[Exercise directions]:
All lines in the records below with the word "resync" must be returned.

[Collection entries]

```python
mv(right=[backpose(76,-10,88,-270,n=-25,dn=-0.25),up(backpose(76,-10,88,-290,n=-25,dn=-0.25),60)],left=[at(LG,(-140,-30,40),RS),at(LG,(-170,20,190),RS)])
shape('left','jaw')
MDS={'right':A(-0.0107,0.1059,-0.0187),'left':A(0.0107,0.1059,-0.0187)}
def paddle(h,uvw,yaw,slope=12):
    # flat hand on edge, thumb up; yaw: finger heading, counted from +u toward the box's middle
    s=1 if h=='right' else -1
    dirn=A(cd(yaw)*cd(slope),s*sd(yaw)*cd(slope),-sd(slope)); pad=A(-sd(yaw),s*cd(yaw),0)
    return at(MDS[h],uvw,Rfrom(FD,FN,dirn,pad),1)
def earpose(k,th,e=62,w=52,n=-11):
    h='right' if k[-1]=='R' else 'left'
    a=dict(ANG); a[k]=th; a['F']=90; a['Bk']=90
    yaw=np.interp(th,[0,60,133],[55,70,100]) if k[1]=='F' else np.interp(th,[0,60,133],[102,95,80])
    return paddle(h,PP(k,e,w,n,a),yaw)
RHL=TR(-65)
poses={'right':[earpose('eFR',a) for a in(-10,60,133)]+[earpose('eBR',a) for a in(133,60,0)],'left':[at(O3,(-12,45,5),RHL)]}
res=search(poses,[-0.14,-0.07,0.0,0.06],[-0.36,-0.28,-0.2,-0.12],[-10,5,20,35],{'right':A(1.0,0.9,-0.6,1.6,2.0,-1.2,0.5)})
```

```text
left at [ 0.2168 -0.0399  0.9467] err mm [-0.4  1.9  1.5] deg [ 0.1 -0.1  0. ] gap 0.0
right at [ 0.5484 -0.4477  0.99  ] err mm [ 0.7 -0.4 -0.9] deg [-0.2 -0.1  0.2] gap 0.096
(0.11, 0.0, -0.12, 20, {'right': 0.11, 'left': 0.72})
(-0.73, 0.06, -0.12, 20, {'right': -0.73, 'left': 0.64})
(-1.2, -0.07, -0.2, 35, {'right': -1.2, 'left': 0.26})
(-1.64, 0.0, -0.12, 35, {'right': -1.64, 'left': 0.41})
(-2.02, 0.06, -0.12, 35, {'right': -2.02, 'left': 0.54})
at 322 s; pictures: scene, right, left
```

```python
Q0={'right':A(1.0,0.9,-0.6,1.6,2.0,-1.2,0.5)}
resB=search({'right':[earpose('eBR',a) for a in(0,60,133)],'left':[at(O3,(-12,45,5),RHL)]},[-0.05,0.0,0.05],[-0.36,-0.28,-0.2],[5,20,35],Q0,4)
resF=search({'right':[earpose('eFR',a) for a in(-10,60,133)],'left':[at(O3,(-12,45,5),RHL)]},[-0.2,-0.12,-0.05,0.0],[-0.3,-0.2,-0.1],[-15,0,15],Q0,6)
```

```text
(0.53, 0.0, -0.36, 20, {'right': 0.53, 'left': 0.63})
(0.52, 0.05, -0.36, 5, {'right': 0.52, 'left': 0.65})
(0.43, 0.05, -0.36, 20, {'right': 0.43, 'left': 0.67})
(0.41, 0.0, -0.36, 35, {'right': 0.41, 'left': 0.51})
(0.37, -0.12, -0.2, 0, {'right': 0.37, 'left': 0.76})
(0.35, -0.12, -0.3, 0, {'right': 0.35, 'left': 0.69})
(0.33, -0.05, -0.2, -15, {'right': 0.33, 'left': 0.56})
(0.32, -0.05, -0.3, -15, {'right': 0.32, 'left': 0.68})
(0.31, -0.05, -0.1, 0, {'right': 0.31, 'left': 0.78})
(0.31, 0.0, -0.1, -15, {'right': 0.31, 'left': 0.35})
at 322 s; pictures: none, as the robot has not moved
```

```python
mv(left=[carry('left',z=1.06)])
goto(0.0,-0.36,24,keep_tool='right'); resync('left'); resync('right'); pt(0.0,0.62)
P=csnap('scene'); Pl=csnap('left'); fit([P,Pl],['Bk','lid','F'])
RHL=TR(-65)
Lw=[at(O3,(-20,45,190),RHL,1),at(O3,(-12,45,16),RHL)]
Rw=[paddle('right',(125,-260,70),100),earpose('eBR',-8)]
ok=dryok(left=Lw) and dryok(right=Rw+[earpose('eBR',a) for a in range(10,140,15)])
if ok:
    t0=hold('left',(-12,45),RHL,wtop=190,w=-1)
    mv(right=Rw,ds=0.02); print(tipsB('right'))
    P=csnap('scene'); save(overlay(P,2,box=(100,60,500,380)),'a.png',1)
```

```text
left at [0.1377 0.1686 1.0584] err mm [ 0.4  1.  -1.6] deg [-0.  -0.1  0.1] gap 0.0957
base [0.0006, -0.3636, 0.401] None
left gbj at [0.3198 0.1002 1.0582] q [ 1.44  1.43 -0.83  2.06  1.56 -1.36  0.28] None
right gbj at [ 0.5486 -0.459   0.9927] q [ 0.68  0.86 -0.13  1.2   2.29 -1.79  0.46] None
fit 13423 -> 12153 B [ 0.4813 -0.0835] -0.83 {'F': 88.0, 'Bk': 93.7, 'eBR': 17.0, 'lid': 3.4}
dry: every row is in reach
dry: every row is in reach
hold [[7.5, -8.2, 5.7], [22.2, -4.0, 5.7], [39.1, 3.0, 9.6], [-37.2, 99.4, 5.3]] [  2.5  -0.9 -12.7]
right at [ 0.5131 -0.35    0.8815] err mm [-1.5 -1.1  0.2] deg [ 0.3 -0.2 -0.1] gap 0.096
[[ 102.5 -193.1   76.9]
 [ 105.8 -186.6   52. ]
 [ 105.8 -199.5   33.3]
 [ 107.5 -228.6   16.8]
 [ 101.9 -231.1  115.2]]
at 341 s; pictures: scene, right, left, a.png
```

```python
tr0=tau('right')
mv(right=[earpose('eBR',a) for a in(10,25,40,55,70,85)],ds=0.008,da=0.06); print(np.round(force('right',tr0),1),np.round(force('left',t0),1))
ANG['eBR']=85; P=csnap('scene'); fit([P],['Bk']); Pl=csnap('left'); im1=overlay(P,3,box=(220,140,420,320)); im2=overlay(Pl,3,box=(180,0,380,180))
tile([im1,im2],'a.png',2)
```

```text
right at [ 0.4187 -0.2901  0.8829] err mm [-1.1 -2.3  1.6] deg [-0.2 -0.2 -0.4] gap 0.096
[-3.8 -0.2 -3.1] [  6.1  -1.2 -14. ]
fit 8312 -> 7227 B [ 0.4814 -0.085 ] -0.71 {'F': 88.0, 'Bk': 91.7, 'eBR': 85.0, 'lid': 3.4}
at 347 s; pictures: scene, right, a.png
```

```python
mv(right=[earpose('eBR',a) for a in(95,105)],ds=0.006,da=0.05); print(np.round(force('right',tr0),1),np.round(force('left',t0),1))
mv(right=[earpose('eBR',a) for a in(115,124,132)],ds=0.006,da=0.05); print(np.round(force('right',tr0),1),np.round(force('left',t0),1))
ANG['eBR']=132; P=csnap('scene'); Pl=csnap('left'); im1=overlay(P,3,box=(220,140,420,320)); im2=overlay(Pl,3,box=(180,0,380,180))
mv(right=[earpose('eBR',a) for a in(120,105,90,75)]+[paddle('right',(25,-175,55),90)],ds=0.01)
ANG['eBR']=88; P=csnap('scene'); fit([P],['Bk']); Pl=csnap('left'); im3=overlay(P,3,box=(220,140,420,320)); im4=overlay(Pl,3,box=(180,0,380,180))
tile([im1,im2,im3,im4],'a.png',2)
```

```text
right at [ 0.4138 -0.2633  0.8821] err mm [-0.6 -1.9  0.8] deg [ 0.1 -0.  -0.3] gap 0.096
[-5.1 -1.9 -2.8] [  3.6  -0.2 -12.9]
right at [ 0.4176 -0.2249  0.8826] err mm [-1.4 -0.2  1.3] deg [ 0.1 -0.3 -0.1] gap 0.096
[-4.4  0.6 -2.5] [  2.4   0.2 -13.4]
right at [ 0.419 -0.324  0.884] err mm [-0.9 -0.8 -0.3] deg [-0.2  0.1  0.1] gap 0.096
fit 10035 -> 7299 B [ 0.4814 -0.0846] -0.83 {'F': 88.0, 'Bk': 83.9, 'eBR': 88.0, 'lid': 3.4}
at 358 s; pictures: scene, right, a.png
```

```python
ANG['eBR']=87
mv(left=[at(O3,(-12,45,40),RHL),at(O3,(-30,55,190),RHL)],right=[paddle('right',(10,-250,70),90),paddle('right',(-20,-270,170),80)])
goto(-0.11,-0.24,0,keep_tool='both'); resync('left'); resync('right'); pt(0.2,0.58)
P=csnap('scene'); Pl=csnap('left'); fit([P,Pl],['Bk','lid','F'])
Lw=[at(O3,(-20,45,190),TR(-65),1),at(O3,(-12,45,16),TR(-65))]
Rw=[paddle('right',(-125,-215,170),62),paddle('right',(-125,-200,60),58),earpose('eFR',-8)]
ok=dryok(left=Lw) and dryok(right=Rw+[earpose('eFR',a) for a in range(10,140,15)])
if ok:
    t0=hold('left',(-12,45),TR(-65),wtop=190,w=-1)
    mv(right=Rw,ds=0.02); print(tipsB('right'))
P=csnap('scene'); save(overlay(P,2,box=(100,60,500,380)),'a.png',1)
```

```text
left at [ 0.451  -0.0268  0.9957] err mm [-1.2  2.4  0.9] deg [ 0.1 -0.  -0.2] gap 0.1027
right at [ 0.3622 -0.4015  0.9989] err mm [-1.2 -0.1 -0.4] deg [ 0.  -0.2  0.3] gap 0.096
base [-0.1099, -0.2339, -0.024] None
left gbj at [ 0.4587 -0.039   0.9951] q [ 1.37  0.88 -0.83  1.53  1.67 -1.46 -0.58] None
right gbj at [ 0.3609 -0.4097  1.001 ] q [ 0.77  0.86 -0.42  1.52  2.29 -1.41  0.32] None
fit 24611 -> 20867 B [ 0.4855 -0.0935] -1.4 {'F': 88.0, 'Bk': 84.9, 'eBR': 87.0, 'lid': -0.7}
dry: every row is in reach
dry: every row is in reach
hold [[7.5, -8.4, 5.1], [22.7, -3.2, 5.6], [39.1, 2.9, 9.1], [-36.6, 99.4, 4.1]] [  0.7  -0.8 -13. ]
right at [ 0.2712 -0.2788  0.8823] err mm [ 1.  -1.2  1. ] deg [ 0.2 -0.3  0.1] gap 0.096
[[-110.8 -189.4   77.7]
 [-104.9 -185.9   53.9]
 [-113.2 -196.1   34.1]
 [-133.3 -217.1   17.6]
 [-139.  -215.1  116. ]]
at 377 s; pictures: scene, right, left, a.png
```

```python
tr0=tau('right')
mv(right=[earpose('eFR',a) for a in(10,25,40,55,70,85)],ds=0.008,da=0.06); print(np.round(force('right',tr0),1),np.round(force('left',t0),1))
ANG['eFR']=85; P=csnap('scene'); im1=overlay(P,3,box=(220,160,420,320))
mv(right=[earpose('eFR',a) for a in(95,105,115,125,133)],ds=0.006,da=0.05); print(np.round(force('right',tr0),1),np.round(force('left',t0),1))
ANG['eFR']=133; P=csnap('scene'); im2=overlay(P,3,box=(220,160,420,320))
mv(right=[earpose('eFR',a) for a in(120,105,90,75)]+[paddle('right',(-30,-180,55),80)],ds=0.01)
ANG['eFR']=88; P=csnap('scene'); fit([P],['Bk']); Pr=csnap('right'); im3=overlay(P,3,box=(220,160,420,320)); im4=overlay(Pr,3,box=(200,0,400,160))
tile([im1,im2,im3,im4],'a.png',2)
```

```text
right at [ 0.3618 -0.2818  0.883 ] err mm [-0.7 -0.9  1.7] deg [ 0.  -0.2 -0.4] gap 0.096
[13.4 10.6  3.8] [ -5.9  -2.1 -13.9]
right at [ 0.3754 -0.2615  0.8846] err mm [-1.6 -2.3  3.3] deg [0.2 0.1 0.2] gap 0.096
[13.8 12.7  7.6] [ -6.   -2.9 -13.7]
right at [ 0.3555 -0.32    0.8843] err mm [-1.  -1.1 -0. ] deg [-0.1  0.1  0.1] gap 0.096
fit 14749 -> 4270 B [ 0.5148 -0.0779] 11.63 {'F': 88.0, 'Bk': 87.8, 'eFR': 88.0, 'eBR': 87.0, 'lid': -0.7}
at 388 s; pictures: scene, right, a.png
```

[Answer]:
goto(0.0,-0.36,24,keep_tool='right'); resync('left'); resync('right'); pt(0.0,0.62)
goto(-0.11,-0.24,0,keep_tool='both'); resync('left'); resync('right'); pt(0.2,0.58)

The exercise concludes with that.